Por: Kiyoshi Harada

Interessante decisão foi proferida pelo Juiz da 6ª Vara Cível de Comarca de Santos para condenar o arrematante de imóvel a pagar as despesas condominiais pendentes.

Invocou-se como razão de decidir a obrigação propter rem, isto é, uma obrigação incrustada no direito real que acompanha a propriedade transmitida ao novo titular, correspondendo àquilo que a doutrina denomina de obrigação ambulat cum domino.

Conquanto correta a tese invocada pelo MM. Juiz em termos de direito civil, essa cláusula não se aplica em se tratando de bem adquirido por meio de arrematação em leilão judicial.

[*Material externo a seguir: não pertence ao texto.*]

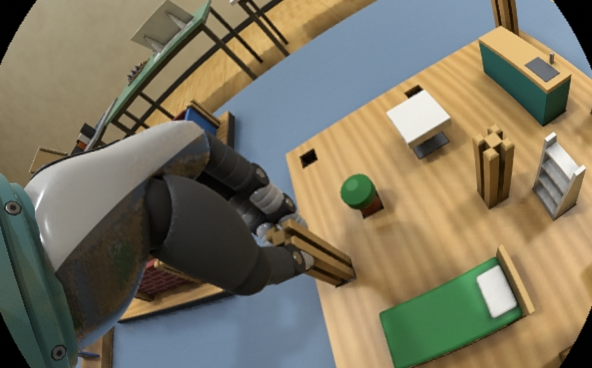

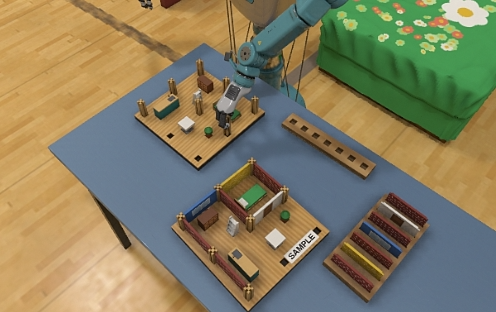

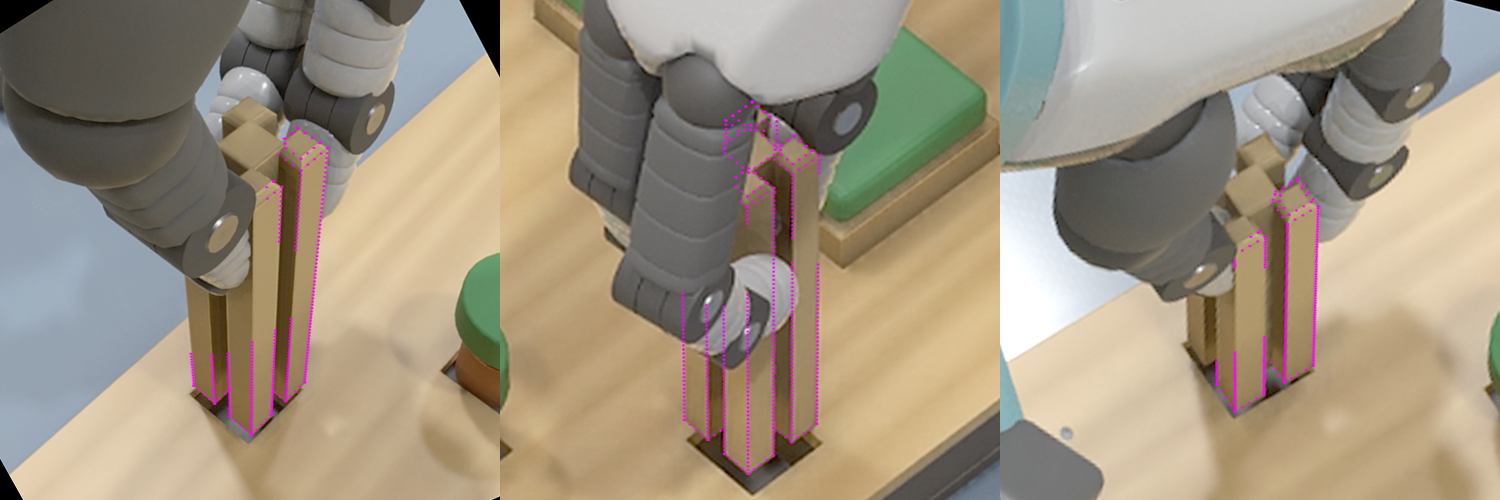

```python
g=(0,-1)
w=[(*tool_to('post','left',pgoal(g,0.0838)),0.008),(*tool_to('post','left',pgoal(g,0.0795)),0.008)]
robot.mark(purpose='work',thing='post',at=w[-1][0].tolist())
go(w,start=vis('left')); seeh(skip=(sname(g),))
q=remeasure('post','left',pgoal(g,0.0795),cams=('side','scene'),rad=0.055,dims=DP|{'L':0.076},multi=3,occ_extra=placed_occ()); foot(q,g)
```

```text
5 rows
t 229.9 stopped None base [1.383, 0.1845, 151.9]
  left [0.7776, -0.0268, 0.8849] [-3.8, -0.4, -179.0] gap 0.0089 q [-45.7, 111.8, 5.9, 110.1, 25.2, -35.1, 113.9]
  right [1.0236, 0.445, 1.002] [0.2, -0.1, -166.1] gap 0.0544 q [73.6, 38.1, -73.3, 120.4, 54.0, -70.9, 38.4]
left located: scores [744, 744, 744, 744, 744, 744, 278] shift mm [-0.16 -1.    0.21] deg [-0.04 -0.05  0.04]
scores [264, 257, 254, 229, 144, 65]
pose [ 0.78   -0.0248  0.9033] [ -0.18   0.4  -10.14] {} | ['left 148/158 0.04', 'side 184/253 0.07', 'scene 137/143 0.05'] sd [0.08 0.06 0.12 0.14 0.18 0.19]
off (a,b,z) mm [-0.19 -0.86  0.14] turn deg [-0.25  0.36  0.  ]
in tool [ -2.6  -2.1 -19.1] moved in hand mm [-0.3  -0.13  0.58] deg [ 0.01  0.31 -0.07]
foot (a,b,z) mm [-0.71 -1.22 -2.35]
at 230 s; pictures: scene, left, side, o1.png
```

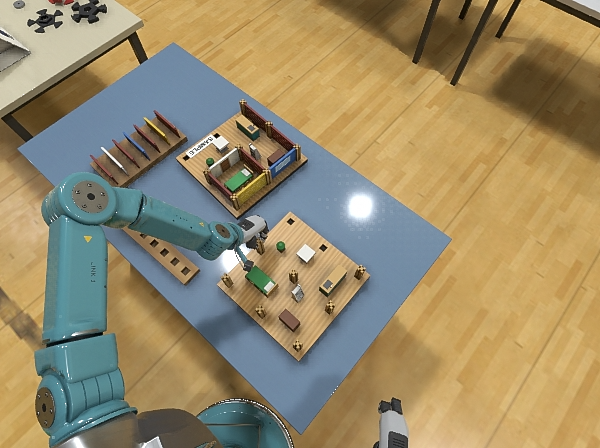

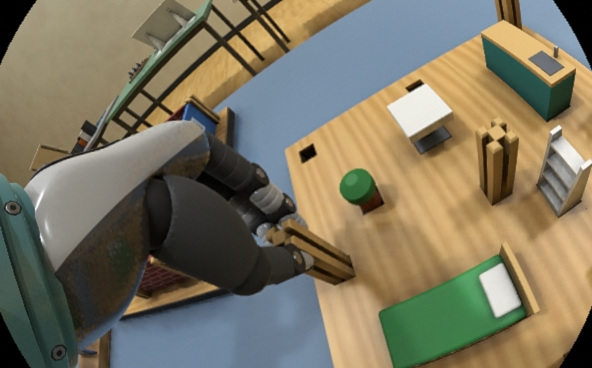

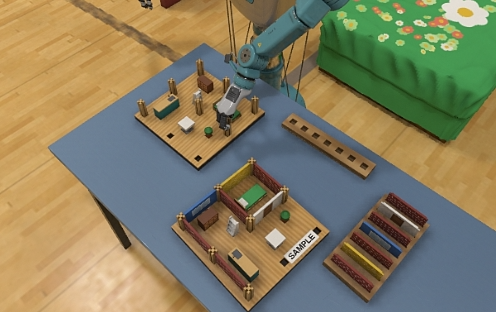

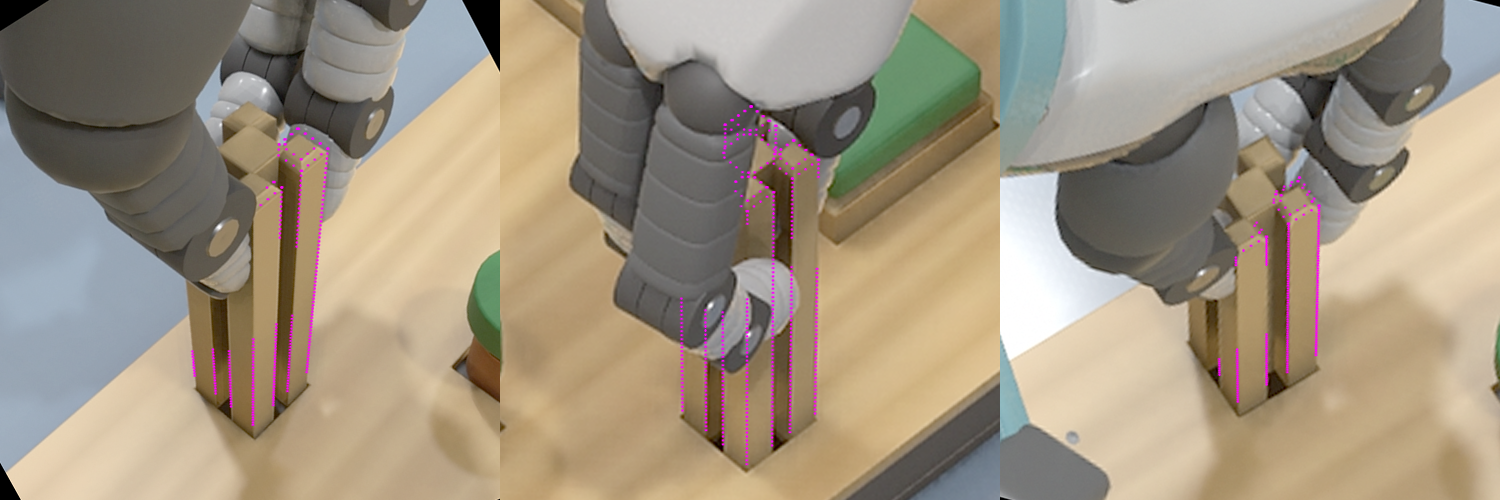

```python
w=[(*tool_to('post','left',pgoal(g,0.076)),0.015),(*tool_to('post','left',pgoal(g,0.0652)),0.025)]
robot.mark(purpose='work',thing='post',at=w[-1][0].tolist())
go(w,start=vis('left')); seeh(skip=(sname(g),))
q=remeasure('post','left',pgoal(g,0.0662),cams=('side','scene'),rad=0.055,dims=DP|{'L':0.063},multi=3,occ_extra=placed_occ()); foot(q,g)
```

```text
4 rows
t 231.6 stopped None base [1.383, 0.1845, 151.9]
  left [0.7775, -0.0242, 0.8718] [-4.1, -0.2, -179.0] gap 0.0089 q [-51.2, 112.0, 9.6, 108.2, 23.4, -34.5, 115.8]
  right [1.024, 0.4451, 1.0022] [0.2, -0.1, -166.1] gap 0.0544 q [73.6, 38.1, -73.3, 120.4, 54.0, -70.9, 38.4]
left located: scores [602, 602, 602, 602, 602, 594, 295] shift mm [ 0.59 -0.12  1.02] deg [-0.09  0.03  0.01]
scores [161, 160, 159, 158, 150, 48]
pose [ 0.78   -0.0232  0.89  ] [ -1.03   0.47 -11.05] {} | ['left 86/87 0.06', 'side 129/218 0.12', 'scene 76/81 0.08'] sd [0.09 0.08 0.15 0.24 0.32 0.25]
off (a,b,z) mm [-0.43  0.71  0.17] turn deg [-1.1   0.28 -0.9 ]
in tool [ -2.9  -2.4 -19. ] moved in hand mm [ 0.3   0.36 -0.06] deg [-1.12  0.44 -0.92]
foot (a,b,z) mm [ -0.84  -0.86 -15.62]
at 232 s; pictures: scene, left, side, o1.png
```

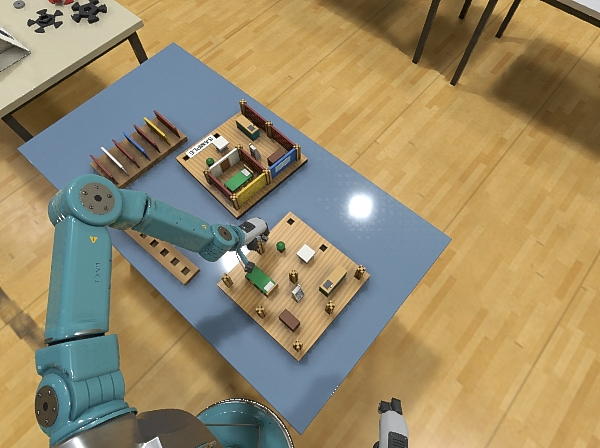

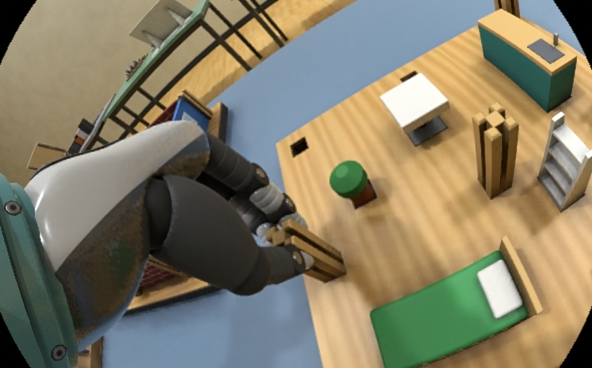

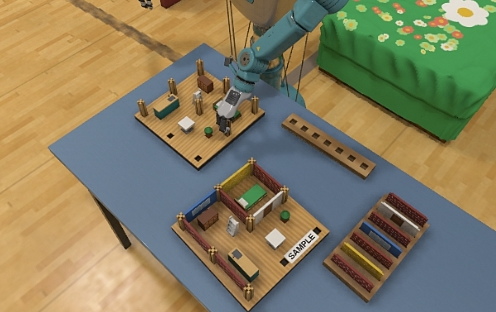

A arrematação em hasta pública, a exemplo da usucapião, é forma originária de aquisição. Nenhuma relação jurídica existe com o proprietário anterior.

O arrematante recebe o bem arrematado livre de quaisquer ônus ou obrigações que se sub-rogam no preço da arrematação.
Nesse sentido é a remansosa jurisprudência do STJ:

“Tributário – Arrematação judicial de veículo – Débito de IPVA – Responsabilidade tributária – CTN. art. 130, parágrafo único.
1. A arrematação de bem em hasta pública é considerada como aquisição originária, inexistindo relação jurídica entre o arrematante e o anterior proprietário do bem.
2. Os débitos anteriores à arrematação sub-rogam-se no preço da hasta. Aplicação do artigo 130, parágrafo único, do CTN, em interpretação que se estende aos bens móveis e semoventes.
3. Por falta de prequestionamento, não se pode examinar a alegada violação ao disposto no art. 131, § 2º, da Lei nº 9.503/97 (Código de Trânsito Brasileiro).
4. Recurso especial conhecido em parte e, nessa parte, não provido” (REsp 807455-RS, Rel. Min. Eliana Calmon, Segunda Turma, julgado em 28-10-2008, DJe 21-11-2008).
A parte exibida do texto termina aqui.